An exit poll by Edison Research showed that de Blasio won a large majority of Jewish votes in the primary, 38 percent, while Thompson was supported by 23 percent. Quinn's share was 19, Weiner's was 4 percent and John Liu just 2 percent, the poll suggests. Jewish support for de Blasio was about even with that of Protestants and Catholics.
In an interview Tuesday, Messinger said that while racial tensions have largely subsided in the 12 years of the Bloomberg administration, there remain huge gaps in perception about fighting crime, as well as what she termed economic tension.
“Tension is logical in city with a tough economy out there,” said Messinger, now president and director of the American Jewish World Service. “Some people are clearly doing better than others. But one thing that has injected an element of visible division in the electorate is stop and frisk … whatever position you take, I know from 20 years in government and from talking to people in different communities that how police are seen is radicaly different in in minority communities and in the rest of the city.”
De Blasio wants to tax the rich to fund more afterschool programs, which Fuchs saw as a ploy to win the primary since such a measure would require the approval of the state Legislature, half of which is controlled by Republicans. Raising property taxes, as Bloomberg did early in his tenure to boost the 9/11 recovery required no state approval, she said. “It’s desgined specifically to attract the more left-leaning voters,” she said, noting that millionaires already pay about 40 percent of the city’s tax revenues.
“There’s no question that de Blasio has moved the political conversation in the primary to the left and that’s fairly typical."
Fuchs said that in the general race both sides will try to move to the center. The question surrounding Lhota will be whether New Yorkers want to go back to the Giuilani years (though Lhota has a far more temperate manner than his ex-boss and current backer) while the question for de Blasio, should he be the nominee, will be whether he can reassure the public that police reforms won’t lead to an increase in crime.
“De Blasio hasn’t targeted the poor, he’s targeted the middle class, and when you target the middle class you have a better chance of being able to reframe your message” for the general election, Fuchs said.In his speech, Lhota warned against "
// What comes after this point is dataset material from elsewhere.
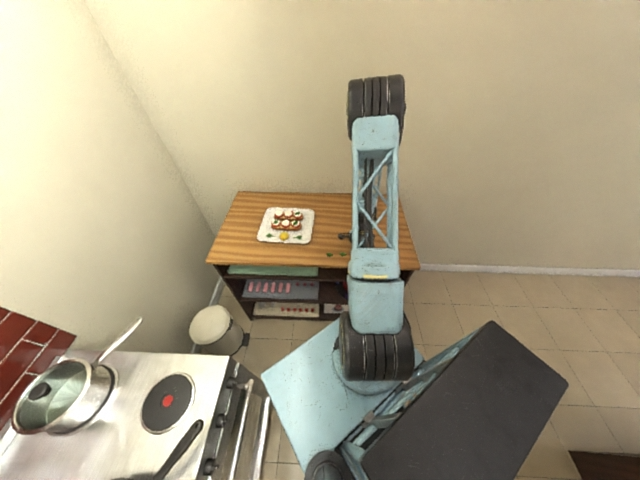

In his victory speech, Lhota indicated that his strategy would be to try to paint de Blasio as typical of failed Democratic policies that were reversed by Giuliani. "It's a retreat to the same old playbook that promises a perfect world, but delivers only special-interest-dominated politics," he said. "It’s this kind of thinking that has historically brought our city to the brink of bankruptcy and rampant civic decay."
De Blasio evoked the caring spirit of New Yorkers following the 9/11 terrorist attacks 12 years to the day earlier, and said it was time to bring back that sense of unity. During the Bloomberg years, he said, "some very wealthy New Yorkers not only rebounded from the great recession but found that life couldn't get much better for them," while on the other hand, "nearly half the city was living at or near the poverty level.'
The two New Yorks theme, however, has been tried before, unsuccessfully, by Thompson in 2009 and Ferrer and 2005.